Yesterday I broke out of jail. No, not really, I would never call the hospital jail... let me start again. Yesterday I came home from my amazing and health-restoring vacation. It was a wonderful two weeks, full of educating the uneducated and, well, coughing! I coughed so much more than any other patient anyone had seen. That's how I get better! At least it made them feel like they were making a difference. Some of the respiratory therapists who had me were shocked that I wanted CPT (chest physical therapy) longer than 10 minutes (or 1 minute per lobe/position)! I was shocked that no one had ever requested it or taught them differently. So what did I do? Educated everybody who handed me a nebulizer (except for the two wonderful ladies I met who could have written the book on being a good RT: Mary Catherine and Diana R. - you ladies rock!!) I was even asked one of the most ridiculous questions I've ever heard out of an RT's mouth: "Have you had CF since childhood, or did you acquire it later?" I know he didn't understand that CF is a genetic disease, because he didn't ask when I was diagnosed or even when I got sick. He asked if I "acquired" it. Now, I posed this issue to a lot of other CFers and many say it's common to get that question - and this alarmed me.
From a Respiratory Therapist, that question should be automatic grounds for re-enrollment in school. How can you take care of a CF patient properly if you don't know why they are there?
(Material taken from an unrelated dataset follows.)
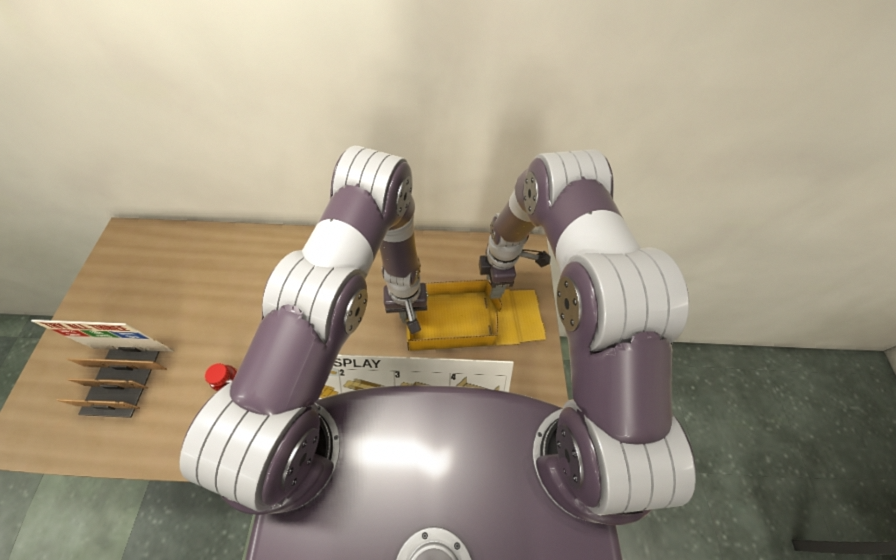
The patient has lots of STICKY (more so than healthy people) mucus in the lungs. "But Justine" you may ask, "why is it stickier than healthy peoples' mucus?" Well I'm glad you asked, it's because of a defective mutation (actually two, one would still produce the phenotype of a healthy non-CFer) in the CFTR (Cystic fibrosis transmembrane conductance regulator) gene which causes chloride channels to trap chloride, and thus attract sodium to neutralize them both into - SALT!
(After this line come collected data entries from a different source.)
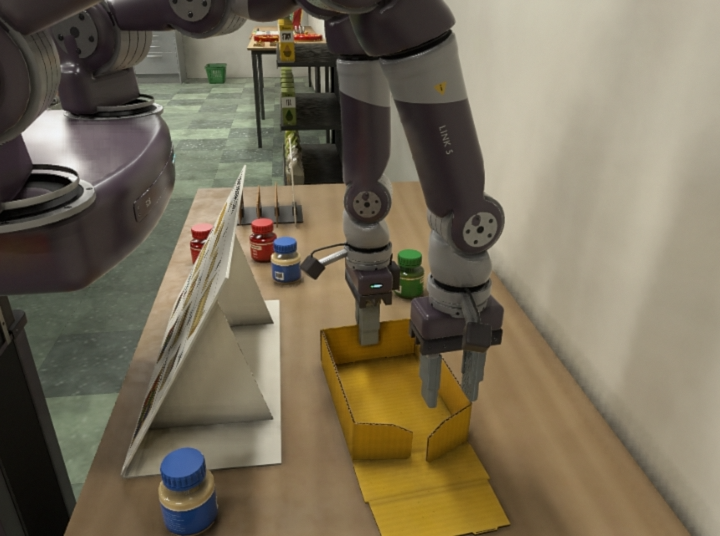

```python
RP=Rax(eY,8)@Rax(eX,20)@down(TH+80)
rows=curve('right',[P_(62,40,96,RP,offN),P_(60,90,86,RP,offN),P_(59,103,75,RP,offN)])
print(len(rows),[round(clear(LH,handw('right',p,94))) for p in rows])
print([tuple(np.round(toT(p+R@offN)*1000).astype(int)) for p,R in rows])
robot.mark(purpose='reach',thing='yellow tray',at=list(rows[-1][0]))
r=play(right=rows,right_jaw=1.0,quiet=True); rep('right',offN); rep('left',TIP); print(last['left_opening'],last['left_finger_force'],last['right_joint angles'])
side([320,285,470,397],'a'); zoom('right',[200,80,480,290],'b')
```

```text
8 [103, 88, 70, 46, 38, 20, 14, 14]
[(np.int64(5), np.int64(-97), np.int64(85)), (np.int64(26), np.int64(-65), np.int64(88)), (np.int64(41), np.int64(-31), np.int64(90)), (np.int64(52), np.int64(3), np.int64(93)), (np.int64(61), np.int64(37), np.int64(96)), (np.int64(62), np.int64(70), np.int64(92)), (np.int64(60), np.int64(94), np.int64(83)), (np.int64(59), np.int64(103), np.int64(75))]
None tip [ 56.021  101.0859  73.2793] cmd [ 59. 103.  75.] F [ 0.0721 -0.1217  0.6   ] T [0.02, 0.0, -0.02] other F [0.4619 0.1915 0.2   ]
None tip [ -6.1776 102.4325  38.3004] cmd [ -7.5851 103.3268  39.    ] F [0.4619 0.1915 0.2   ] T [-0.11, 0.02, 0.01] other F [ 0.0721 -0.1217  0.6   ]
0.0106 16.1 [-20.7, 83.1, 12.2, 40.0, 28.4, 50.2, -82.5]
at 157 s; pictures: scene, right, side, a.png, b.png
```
Now I digress to ask you a question: What happens when you pour salt on a slug?.... Yes, it dries up.
Now back to my lungs: If chloride is trapped inside the excretory cells (lungs, sinuses etc), the salt forms and the water, instead of being freely excreted into the airways to form mucus, is not as free to flow because it is drawn to the salt in an attempt to create a homogenous salt water concentration on both sides of the cell wall. Result: stickier (drier) mucus.
End of science lesson.
If an RT doesn't know CF is genetic, they wouldn't know that we have sticky mucus, nor why we have persistent lung infections (bacteria thrive in moist, dark, undisturbed places). For all they know, we just have a bad cough, and they wouldn't be able to give us the kind of treatment we need, because they weren't aware of the root problem.
Please, the next time someone in the medical field doesn't know about CF, and should, educate them! Even if it's a simplified, two sentence explanation. It's really sad to think about how many people aren't getting the care they need! I know I am an overly involved patient, but you can't expect anyone else to be your (or your child's) advocate.
All in all, it was a great vacation. My PFTs yesterday morning were an FEV1(function) of 32% and an FVC(capacity) of 51%! Great, especially considering how sick I was when I went into the hospital. My port is healed and I was given thorough lessons on accessing and deaccessing, even doing it once myself. After two weeks it's healed very nicely, although it's still tender. I'm hoping that as it heals, the scar tissue will solidify it's placement. I took the advice of many other CFers with ports and cut a hole in a sponge to put over my port when using the vest. I tried it today, and it's still too tender for that, so I have been unhooking the shoulder velcro.